Implicit in the Minister’s reference to emerging market economies such as South Africa, Mexico, or Malaysia where growth declined by 17.1 in the second quarter (but only by 2.7% in Q3) is the idea that Nigerian policy interventions to limit the economic consequences of the pandemic have worked better.”
The Minister of Information and Culture, Alhaji Lai Mohammed, on Wednesday, claimed that the Nigerian economy is doing well compared to the economies of South Africa, Russia and other countries which are also in recession.
He pointed out that the second consecutive contraction in the Nigerian economy was inevitable due to the global collapse in oil prices occasioned by the new coronavirus pandemic.
Amid rising debt profile, unemployment, and headline inflation which rose for the 14th consecutive month (year-on-year) to 14.23 percent in October from 13.71 percent in September, the Nigerian economy has slipped into its second recession in five years.
This year’s recession, which came after two consecutive contractions in the quarterly gross domestic product, is the worst in 36 years as data obtained from the World Bank indicated that the country’s GDP dropped by 10.92 percent in 1983 and 1.2 percent in 1984.
The National Bureau of Statistics (NBS) in its report for the third quarter of 2020 released on Saturday, said the GDP, which is the most broadly accepted measure of economic output, shrank by 3.62 percent in the three months to September.
Appearing on NTA’s Good Morning Nigeria Show, Mohammed said the government is optimistic that with its intervention measures, the recession will be short-lived, an assurance also recently given by the Minister of Finance, Mrs. Zainab Ahmed.
In the words of Mohammed, “It is true we are in a recession. Recession comes when a country records two consecutive quarters of negative growths. But we must go beyond that to understand that despite that, our economy is still very well in circumstances.
“The main reason why we have entered into this recession is the oil sector. The oil sector recorded -13.89% and that is the worst in 14 quarters. Of course, it is easy to understand why; with the pandemic, there is a low demand for oil…but when you look at the non-oil sector which is about -2.51 % in Q3, it is far better than what it was in the Q2.
“Overall, yes, we are in a recession and it is inevitable but while our Q2 result was -6.1%, South Africa was -50% and as we speak today, Finland, Hungary, Spain, Mexico, Russia, Romania, Belgium, Austria have all fallen into recession.
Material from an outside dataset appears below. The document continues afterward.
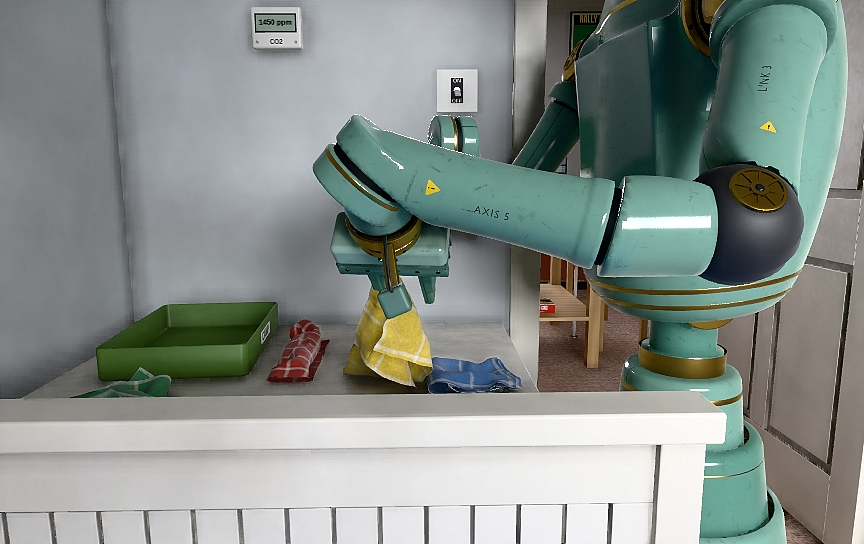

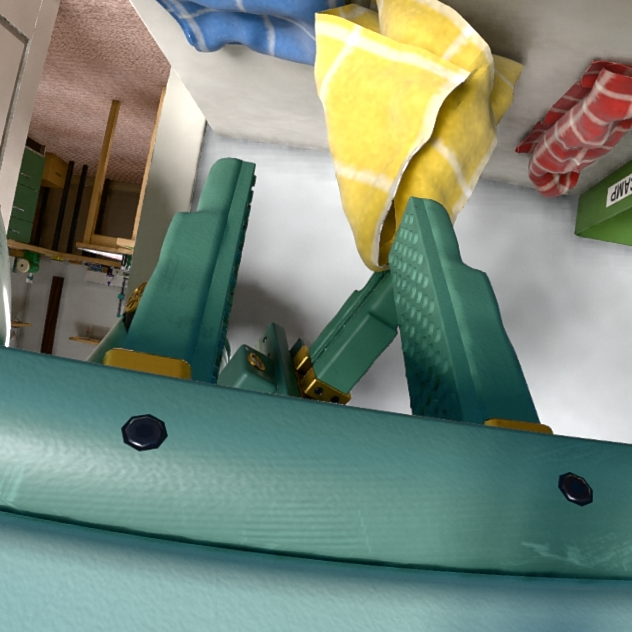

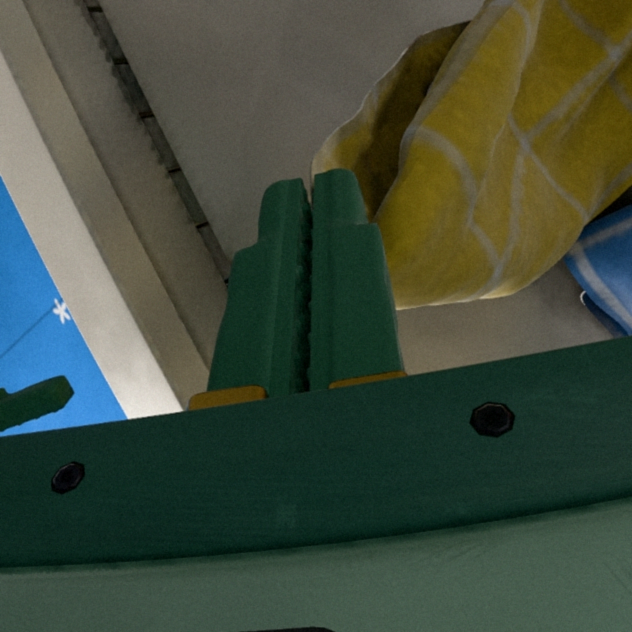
“We are very confident that with the intervention policies, with the fiscal and monetary interventions the government has put in place, the recession will be short-lived,” he reiterated.
Implicit in the Minister’s reference to emerging market economies such as South Africa, Mexico, or Malaysia where growth declined by 17.1 in the second quarter (but only by 2.7% in Q3) is the idea that Nigerian policy interventions to limit the economic consequences of the pandemic have worked better. But a more plausible reason may be that the Nigerian economy is largely informal, having thousands of small firms that have remained open for business.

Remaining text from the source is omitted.